In late 2010, about two months after the Government of Ecuador obtained a subpoena for Hansen, he sent a similarly enigmatic email to the Mason Group, a private investigative firm based in the San Francisco area.
"I am in a nice place where you guys from SF might like to visit or just hang it up and live like a king for 1,200 a month. ... The little beach town is Moncora in northern Peru and the waves are the best I have ever seen. ... come on down. [L]ots of fish to cook up. ... Best Regards and GOD Bless you Wayne Hansen." [Ellipses and brackets in original.]
None of the questions about Borja, Portilla and Hansen's relationship to Chevron have been answered in part because California Federal Magistrate Judge Nathanial Cousins has yet to rule on a 2010 discovery motion. We are not sure what Judge Cousins is up to, but he did take the time to attend a party with Chevron's and Borja's attorneys the night before the motion hearing. We know this because he joked with them about the party as the hearing began.

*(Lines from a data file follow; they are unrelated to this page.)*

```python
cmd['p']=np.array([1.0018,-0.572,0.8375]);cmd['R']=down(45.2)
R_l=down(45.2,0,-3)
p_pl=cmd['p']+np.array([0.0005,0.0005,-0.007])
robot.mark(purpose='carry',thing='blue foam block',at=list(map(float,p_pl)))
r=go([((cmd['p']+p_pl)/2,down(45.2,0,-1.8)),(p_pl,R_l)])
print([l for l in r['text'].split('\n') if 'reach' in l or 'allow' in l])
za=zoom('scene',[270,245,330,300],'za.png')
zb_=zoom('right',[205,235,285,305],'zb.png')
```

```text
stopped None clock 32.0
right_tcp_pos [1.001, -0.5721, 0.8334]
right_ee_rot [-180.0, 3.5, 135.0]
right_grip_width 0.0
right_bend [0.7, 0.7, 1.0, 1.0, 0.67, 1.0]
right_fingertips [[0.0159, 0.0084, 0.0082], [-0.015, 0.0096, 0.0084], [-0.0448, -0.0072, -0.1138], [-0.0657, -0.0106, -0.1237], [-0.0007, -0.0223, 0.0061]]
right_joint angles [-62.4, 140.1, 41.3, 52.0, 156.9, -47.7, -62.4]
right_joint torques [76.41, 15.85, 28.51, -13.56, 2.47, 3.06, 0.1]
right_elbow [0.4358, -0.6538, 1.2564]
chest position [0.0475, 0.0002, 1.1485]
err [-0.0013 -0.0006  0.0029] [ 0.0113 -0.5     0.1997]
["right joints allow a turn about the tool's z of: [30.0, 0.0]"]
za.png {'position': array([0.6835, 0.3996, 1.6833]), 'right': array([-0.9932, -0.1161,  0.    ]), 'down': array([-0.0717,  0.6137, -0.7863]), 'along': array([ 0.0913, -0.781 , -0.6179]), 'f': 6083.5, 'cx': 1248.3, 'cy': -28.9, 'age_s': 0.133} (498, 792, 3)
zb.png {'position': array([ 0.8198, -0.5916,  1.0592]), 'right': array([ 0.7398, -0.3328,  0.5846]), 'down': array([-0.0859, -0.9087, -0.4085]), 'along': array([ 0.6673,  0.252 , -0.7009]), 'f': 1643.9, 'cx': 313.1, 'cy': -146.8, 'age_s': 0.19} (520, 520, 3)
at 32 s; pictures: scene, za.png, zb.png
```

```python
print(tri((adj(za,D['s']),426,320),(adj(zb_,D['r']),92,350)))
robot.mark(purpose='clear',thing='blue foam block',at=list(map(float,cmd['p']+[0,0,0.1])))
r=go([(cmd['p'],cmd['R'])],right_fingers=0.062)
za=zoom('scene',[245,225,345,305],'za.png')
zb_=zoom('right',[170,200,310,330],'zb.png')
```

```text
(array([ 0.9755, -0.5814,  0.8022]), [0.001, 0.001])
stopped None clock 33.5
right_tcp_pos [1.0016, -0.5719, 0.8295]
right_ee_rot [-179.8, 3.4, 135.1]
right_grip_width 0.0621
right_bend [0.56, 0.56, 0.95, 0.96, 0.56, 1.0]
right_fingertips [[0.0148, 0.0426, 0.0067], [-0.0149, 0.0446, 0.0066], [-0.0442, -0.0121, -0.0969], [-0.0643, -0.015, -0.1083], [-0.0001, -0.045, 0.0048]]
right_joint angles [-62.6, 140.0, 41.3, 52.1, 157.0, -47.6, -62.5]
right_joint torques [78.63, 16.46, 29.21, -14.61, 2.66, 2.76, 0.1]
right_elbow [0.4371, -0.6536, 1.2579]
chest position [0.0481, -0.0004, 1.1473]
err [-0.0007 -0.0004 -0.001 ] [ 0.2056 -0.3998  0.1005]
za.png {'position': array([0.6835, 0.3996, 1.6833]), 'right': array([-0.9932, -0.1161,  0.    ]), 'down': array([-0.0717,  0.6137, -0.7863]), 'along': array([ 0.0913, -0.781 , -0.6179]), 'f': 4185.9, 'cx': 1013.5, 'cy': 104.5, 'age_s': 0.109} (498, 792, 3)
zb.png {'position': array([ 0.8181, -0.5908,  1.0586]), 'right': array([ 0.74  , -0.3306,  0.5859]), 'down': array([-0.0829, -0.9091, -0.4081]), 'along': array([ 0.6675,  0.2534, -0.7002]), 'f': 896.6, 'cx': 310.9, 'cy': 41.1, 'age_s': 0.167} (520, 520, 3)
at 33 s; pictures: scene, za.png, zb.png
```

Judge Cousins: "I regret to inform that there are no Mai Tais or ice cream left over from Judge Chen's party last night, but we'll do our best to accommodate you."
Chevron-paid attorney: "You made it here, your Honor."
Judge Cousins: "Yes. Yes, despite long odds. We've got two motions pending, as well as some follow-up on the protocol that we discussed last week, by telephone .... I suggest we start with that. So if we could, start there. And everyone speak slowly, because we are still recovering from yesterday."
Partying aside, all of our questions could be answered if U.S. courts and the corporate arbitration panel would force Chevron to turn over documents, as Judge Kaplan forced the Ecuadorians and their lawyers to do four years ago in the company's retaliatory racketeering case. Judge Kaplan even ordered an Ecuadorian to immediately turn over his laptop when he admitted to having one in his possession during the U.S. trial. The laptop produced no evidence, only photographs of the man's children.
It did, however, show the power of a single corporation to get what it wants from the federal judiciary.
Apparently, helping impoverished villagers who have been decimated by an American oil company in faraway lands is not a priority for the federal judiciary in the world's greatest democracy.